Verify: ALL tests pass. If any fail, fix them FIRST, then refactor.
Why: Failing tests mean you can't detect if refactoring breaks things.
2. Create bd Task for Refactoring
Track the refactoring work:
bd create "Refactor: Extract user validation logic" \
--type task \
--priority P2
bd edit bd-456 --design "
## Goal
Extract user validation logic from UserService into separate Validator class.
## Why
- Validation duplicated across 3 services
- Makes testing individual validations difficult
- Violates single responsibility
## Approach
1. Create UserValidator class
2. Extract email validation
3. Extract name validation
4. Extract age validation
5. Update UserService to use validator
6. Remove duplication from other services
## Success Criteria
- All existing tests still pass
- No behavior changes
- Validator has 100% test coverage
"
bd update bd-456 --status in_progress
3. Make ONE Small Change
The smallest transformation that compiles.
Examples of "small":
- Extract one method
- Rename one variable
- Move one function to different file
- Inline one constant
- Extract one interface
NOT small:
- Extracting multiple methods at once
- Renaming + moving + restructuring
- "While I'm here" improvements
Example:
// Before
fn create_user(name: &str, email: &str) -> Result<User> {
if email.is_empty() {
return Err(Error::InvalidEmail);
}
if !email.contains('@') {
return Err(Error::InvalidEmail);
}
let user = User { name, email };
Ok(user)
}
// After - ONE small change (extract email validation)

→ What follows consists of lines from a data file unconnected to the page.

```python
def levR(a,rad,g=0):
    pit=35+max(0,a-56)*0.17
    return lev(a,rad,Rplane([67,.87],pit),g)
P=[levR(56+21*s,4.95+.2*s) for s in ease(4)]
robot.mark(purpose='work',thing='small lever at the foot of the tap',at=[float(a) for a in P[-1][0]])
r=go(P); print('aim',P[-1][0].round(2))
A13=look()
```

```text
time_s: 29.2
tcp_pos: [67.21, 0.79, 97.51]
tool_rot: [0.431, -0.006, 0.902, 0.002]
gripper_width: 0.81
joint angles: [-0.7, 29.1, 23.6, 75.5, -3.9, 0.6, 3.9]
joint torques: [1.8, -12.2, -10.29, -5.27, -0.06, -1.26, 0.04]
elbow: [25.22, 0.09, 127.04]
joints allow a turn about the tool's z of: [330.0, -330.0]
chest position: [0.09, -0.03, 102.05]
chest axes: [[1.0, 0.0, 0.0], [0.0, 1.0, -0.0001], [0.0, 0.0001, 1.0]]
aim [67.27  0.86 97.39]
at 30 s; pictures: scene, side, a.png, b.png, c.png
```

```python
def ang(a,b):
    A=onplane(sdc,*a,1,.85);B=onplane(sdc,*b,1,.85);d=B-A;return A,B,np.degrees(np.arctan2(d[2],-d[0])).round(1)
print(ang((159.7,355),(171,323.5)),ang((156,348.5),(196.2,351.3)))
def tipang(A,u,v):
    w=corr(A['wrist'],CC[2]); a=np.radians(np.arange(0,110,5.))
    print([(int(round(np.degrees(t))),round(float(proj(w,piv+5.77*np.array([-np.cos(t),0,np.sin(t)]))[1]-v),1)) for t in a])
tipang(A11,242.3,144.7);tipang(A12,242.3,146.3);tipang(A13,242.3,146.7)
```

fn create_user(name: &str, email: &str) -> Result<User> {
validate_email(email)?;
let user = User { name, email };
Ok(user)
}
fn validate_email(email: &str) -> Result<()> {
if email.is_empty() {
return Err(Error::InvalidEmail);
}
if !email.contains('@') {
return Err(Error::InvalidEmail);
}
Ok(())
}
4. Run Tests Immediately
After EVERY small change:
Dispatch hyperpowers:test-runner agent: "Run: cargo test"
Verify: ALL tests still pass.
If tests fail:
- STOP
- Undo the change:
git restore src/file.rs - Understand why it broke
- Make smaller change
- Try again
Never proceed with failing tests.
5. Commit the Small Change
Commit each safe transformation:
Dispatch hyperpowers:test-runner agent: "Run: git add src/user_service.rs && git commit -m 'refactor(bd-456): extract email validation to function
No behavior change. All tests pass.
Part of bd-456'"
Why commit so often:
- Easy to undo if next step breaks
- Clear history of transformations
- Can review each step independently
- Proves tests passed at each point
6. Repeat Until Complete
Repeat steps 3-5 for each small transformation:
1. Extract validate_email() ✓ (committed)
2. Extract validate_name() ✓ (committed)
3. Extract validate_age() ✓ (committed)
4. Create UserValidator struct ✓ (committed)
5. Move validations into UserValidator ✓ (committed)
6. Update UserService to use validator ✓ (committed)
7. Remove validation from OrderService ✓ (committed)
8. Remove validation from AccountService ✓ (committed)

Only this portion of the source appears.